Ayala Group to consolidate banking units

Cezar Consing, president and chief executive officer of BPI and chairman of BPI Family Savings Bank, said the merger, subject to shareholder and regulatory approvals, has the best interests of our customers and employees in mind.
IRRI

MANILA, Philippines — The Ayala Group is merging the 169-year old Bank of the Philippine Islands (BPI) and its thrift bank subsidiary BPI Family Savings Banks, resulting in an 8.5 million client base for the merged entity.

The listed bank’s board of directors yesterday approved the merger of the country’s fourth largest universal bank and biggest thrift bank. The merger is expected to be completed within the year.

Cezar Consing, president and chief executive officer of BPI and chairman of BPI Family Savings Bank, said the merger, subject to shareholder and regulatory approvals, has the best interests of our customers and employees in mind.

“As One BPI, our 8.5 million customers will be able to enjoy the full suite of the BPI group’s products, via all our digital and physical channels. Similarly, as One BPI, our employees will have the ability to work across a larger, more varied bank, while having continuity of tenure and job level,” Consing said.

BPI said the merger would prime the listed bank to seize emerging opportunities and ultimately enhance the overall banking experience of customers.

“The integration of both entities will provide considerable advantages to the customers and employees of BPI and BPI Family Savings Bank, and present potential synergies that will benefit shareholders,” the bank said.
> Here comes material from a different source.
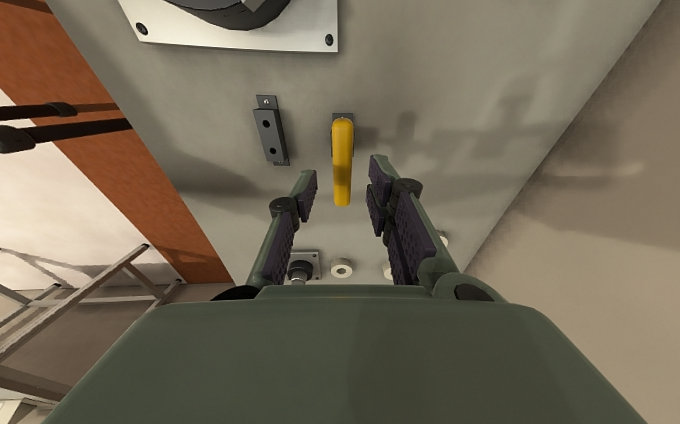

It also said the reduction in the gap in regulatory reserve requirements between commercial banks and thrift banks was also a factor in the timing of the transaction.
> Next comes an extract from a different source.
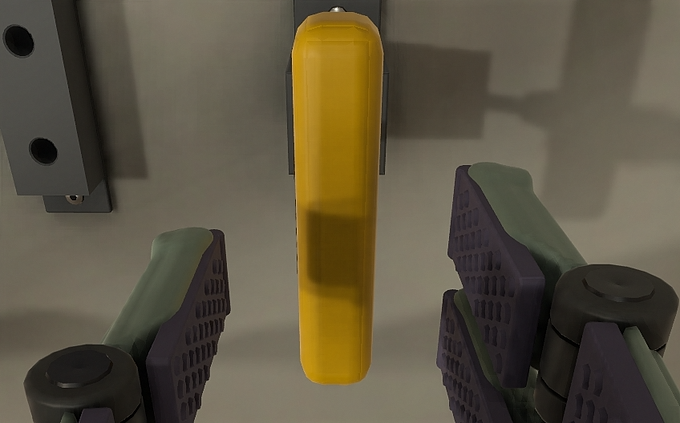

“If our customers and employees are better off, our shareholders will also benefit. This merger is timed to provide us with the platform to help lead the economic recovery that is sure to come,” Consing said.
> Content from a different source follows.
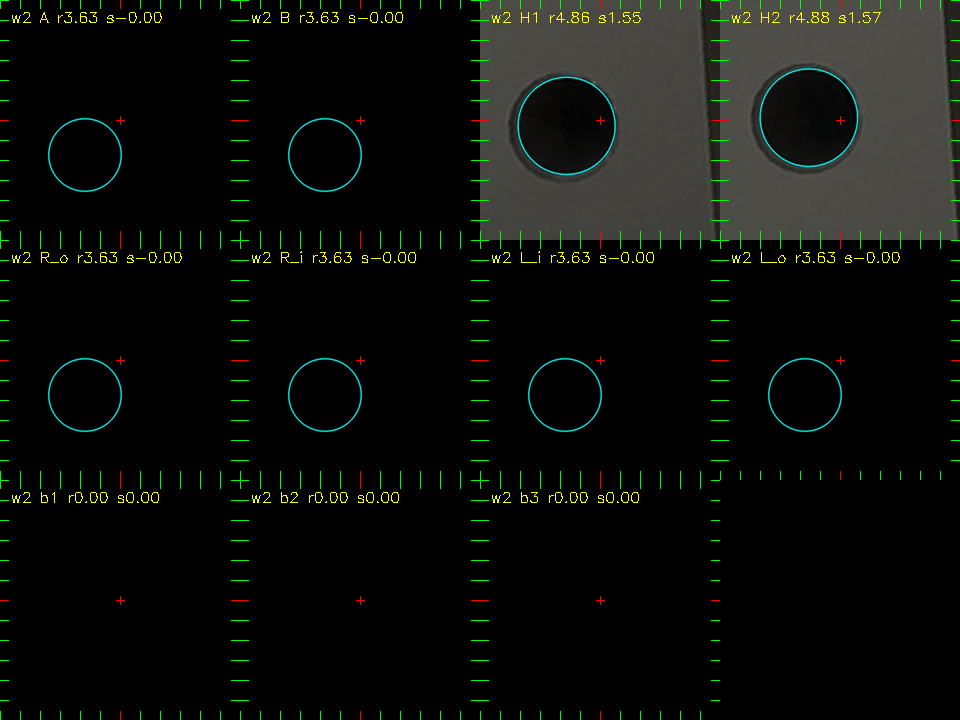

BPI is the country’s fourth largest universal bank in terms of assets with P1.88 trillion as of end- September last year. It ranked fourth in terms of deposits with P1.42 trillion and second in terms of loan book with P1.17 trillion.

On the other hand, BPI Family Savings Bank is the country’s largest thrift bank with P305.57 billion in assets, P254.18 billion in deposits and P219.55 billion in loans as of end- September last year.

The thrift bank arm has focused on providing housing and auto loans to Filipino families, and is a market leader in these loan segments. It has approximately 3,000 employees.

Other big banks that consolidated their banking interests earlier include Yuchengco-led Rizal Commercial Banking Corp. (RCBC) and Philippine National Bank of tobacco and airline magnate Lucio Tan.